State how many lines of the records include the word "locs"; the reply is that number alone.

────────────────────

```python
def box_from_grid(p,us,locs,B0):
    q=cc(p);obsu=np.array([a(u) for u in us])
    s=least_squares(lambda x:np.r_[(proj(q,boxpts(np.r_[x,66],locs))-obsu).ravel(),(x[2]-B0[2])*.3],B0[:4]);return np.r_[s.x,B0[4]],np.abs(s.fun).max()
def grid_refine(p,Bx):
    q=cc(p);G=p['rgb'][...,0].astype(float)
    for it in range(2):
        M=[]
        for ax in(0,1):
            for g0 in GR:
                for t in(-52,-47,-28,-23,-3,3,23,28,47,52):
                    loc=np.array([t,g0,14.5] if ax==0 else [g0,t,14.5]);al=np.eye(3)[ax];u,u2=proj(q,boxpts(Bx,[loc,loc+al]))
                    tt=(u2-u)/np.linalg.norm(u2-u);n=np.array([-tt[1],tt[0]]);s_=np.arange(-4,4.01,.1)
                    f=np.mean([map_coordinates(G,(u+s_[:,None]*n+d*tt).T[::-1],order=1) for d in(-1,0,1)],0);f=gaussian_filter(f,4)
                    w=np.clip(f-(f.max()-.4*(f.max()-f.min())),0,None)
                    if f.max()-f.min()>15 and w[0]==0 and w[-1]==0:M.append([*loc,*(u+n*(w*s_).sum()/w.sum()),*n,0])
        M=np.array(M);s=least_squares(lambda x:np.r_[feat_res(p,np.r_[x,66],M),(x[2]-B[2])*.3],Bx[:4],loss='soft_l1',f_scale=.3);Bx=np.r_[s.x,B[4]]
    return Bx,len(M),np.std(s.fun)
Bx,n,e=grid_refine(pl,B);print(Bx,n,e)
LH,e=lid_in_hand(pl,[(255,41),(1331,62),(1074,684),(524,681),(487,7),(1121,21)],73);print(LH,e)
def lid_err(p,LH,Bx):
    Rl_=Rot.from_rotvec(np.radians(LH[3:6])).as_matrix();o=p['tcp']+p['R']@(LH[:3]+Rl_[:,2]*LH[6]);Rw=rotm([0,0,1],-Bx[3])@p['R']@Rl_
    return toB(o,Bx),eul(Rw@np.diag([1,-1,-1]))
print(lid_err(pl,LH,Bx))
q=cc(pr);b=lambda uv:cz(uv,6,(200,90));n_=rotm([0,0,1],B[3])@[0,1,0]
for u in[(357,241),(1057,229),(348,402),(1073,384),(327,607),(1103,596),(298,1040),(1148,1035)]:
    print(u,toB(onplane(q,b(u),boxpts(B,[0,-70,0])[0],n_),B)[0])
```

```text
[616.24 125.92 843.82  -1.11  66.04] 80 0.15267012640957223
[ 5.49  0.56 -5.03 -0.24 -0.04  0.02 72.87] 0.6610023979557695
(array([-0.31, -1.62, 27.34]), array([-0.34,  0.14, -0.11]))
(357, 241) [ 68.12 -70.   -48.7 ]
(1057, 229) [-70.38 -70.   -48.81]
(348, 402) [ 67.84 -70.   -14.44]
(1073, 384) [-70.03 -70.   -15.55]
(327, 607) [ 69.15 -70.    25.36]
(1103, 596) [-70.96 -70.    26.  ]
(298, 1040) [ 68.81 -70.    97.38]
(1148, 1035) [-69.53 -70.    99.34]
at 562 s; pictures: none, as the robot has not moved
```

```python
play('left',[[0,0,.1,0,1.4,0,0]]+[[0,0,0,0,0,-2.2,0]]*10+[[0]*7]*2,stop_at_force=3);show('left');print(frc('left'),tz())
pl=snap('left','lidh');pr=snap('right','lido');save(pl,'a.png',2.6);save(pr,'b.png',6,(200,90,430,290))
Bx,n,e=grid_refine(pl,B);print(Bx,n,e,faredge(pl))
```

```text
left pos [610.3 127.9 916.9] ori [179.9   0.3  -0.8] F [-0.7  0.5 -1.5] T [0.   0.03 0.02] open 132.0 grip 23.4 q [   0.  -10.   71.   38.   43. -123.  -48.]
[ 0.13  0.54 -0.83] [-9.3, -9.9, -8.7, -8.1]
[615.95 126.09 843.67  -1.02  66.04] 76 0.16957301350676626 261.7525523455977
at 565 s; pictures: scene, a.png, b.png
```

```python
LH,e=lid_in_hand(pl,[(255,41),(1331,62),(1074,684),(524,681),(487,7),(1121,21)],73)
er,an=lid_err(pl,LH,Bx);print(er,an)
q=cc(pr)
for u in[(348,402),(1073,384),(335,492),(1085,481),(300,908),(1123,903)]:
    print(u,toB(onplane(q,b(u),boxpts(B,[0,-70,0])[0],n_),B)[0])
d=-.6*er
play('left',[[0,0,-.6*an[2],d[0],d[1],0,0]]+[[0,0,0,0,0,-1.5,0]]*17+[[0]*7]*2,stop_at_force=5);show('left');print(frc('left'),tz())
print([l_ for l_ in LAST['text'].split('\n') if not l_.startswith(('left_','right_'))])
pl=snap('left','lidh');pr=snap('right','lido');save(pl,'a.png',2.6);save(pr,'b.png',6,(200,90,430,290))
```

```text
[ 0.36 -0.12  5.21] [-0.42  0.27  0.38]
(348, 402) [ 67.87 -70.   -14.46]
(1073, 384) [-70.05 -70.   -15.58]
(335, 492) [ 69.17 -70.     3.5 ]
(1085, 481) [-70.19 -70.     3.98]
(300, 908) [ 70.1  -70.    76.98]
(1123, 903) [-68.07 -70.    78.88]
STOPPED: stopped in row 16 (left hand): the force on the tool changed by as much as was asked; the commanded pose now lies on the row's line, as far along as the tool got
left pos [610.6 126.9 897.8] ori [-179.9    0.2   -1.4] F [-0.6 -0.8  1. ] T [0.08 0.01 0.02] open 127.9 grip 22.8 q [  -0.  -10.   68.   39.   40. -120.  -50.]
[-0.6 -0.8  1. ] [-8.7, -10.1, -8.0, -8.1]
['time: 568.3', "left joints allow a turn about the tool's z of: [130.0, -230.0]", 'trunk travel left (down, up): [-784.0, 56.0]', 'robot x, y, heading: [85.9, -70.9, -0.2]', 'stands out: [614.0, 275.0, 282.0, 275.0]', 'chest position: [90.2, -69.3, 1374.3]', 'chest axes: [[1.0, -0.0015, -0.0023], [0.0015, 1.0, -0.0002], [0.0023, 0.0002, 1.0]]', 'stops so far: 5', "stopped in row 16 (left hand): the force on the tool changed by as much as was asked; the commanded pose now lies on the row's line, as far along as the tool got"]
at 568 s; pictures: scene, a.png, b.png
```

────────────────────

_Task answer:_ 2